The invention discloses an abstract generation method based on a TMPP (Topic Model based on Phrase Parameter). The abstract generation method is characterized in that a parameter [Theta] which shows document-topic in standard LDA (Latent Dirichlet Allocation) is expanded into an (aspect, rating) set, the TMPP is used for simultaneously modeling of the aspect and the rating, and a potential clustering variable c is introduced to show domain priori knowledge to guide the model to generate an aspect with better quality.
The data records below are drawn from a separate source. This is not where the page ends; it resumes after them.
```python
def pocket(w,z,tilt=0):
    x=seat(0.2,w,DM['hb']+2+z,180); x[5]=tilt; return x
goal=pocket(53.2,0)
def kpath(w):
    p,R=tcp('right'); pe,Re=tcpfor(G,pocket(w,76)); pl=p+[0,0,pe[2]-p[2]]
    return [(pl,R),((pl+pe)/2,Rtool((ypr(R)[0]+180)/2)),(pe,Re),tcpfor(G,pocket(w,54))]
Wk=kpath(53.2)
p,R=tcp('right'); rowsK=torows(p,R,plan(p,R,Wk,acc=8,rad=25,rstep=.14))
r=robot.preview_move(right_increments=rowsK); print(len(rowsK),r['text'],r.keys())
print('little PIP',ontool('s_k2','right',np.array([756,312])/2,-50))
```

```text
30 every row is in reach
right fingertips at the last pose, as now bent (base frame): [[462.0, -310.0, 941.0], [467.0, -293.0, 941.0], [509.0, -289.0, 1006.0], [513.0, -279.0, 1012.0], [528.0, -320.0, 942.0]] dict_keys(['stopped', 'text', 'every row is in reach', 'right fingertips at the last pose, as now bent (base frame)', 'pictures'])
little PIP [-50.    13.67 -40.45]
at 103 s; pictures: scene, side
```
The TMPP is adopted to generate an (aspect, rating) abstract, topic mining quality is guaranteed, an unsupervised learning way of the LDA is effectively overcome, and the phenomenon of the generation of meaningless topics is avoided.

Description

technical field [0001] The invention relates to the field of data mining, in particular to a method for generating abstracts based on a TMPP model. Background technique [0002] At present, the standard topic model LDA (Latent Dirichlet Allocation) can realize the simultaneous prediction of a certain topic in online reviews and its related sentiment level. , rating) summary method. [0003] The standard topic model LDA often uses "word bags" to represent online review texts, and views reviews as a collection of potential topics, and each potential topic is regarded as a collection of word clusters, which provides a way to mine evaluated entities in online reviews. General method for summarization. But the research focus of this model is to classify the recognized aspects by sentiment, however, the goal of generating (aspect, rating) (aspect, rating) summary is to try to infer the aspect of the rated entity from the set of reviews of the same rated entity (aspect) and the ...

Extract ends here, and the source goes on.